Des facteurs probables
Le stress fait partie de la vie, et les experts s’entendent bien sur sa recette: faible contrôle, imprévisibilité, nouveauté, ego menacé. Il est par contre difficile de saisir pourquoi les effets du stress sur la prise alimentaire peuvent être si différents d’une personne à l’autre. Des facteurs génétiques qui influencent les réponses hormonales sont probablement en cause. L’éducation pourrait également jouer un rôle. Par exemple, si nous avons appris à nous consoler avec de la nourriture, cela peut vraisemblablement avoir une incidence sur la façon dont notre prise alimentaire sera influencée par le stress. On sait également que la relation à la nourriture serait un facteur à considérer: certaines études ont montré que les personnes qui sont constamment à la diète auraient davantage tendance à se récompenser par des aliments caloriques en période de stress.

Des solutions
Si vous faites partie des gens qui subissent des changements importants, vers le haut ou vers le bas, de leur prise alimentaire sur de longues périodes où le stress ne lâche pas, la mise en place de stratégies pour mieux gérer votre stress serait fort probablement salutaire. À ce sujet, les chercheurs misent de plus en plus sur la gestion du stress dans différents types d’interventions sur le poids corporel3. Il sera d’ailleurs très stimulant de suivre les avancées de la recherche dans ce domaine!

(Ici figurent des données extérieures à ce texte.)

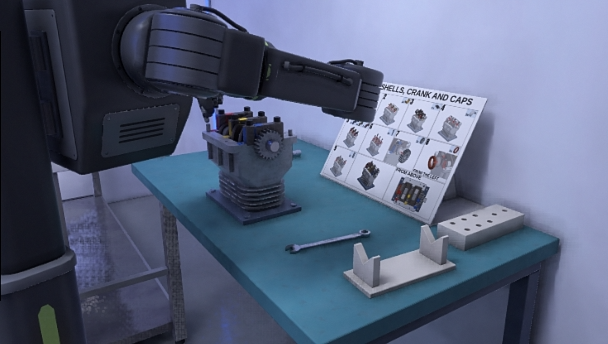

Je profite de l’occasion pour vous souhaiter un excellent été. Je vous retrouverai avec plaisir sur mon blogue vers la fin août.

1 Selye H. Le stress de la vie. Éditions Gallimard/Lacombe, 1962.

2 Block JP, He Y, Zaslavsky AM, Ding L, Ayanian JZ. «Psychosocial stress and change in weight among US adults». Am J Epidemiol 2009; 170: 181-192.

3 Eisenberg DM, Burgess JD. «Nutrition education in an era of global obesity and diabetes: thinking outside the box». Acad Med 2015; 90: 854-860.